Henderson multi-asset director Paul O’Connor continues to be “cautious” of emerging market equities, as the negative sentiment surrounding Chinese growth spreads across the region leaving the asset class “vunerable to any adverse economic shocks”.
O’Connor notes that while markets are still “uneasily” weighing up the positive and negative impact of US macro trends, there is a more distinct pessimistic attitude toward prospects for the Chinese economy.
He says: “The contrast here is between US policymakers who are expected to normalise policy in a gradual way.
“This recent hawkish reappraisal of Chinese policy priorities has only reinforced the negative trend in sentiment regarding Chinese growth that has been in place for over a year.”

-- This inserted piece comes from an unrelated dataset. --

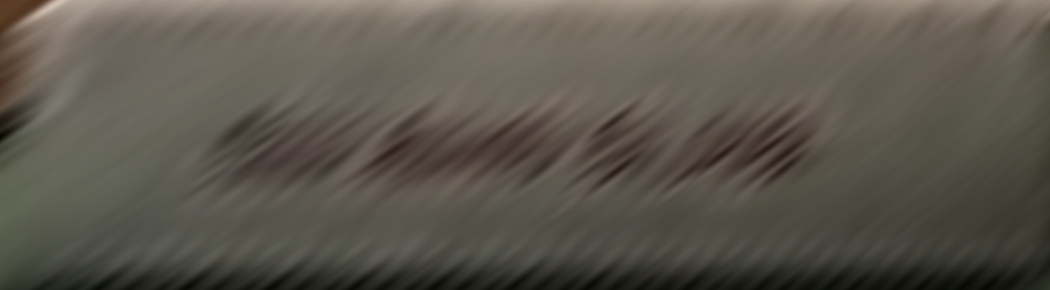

This situation in China is “now a broader emerging market phenomenon”, according to O’Connor, with company earnings forecasts and GDP being revised down elsewhere in the region too.
He adds: “The retrenchment of foreign capital from some emerging markets and policy actions in others are tightening credit conditions at a time when growth is already weakening. The key risk is that macro fundamentals deteriorate further, leaving the asset class vulnerable to any adverse economic shocks.”
The underperformance of emerging market equities relative to developed markets as a result of this backdrop may mean that valualtions look “relatively attractive” but this is not enough to renew O’Connor’s interest in the region at present.
He says: “We remain cautious and suspect that there will be better buying opportunities in the future.”
Looking ahead O’Connor also adds that it looks unlikely the Chinese authorities will release a stimulus package in the near term, something which makes it “difficult to dispel” the concerns for emerging markets and is “likely to overshadow emerging market stocks for some time to come”.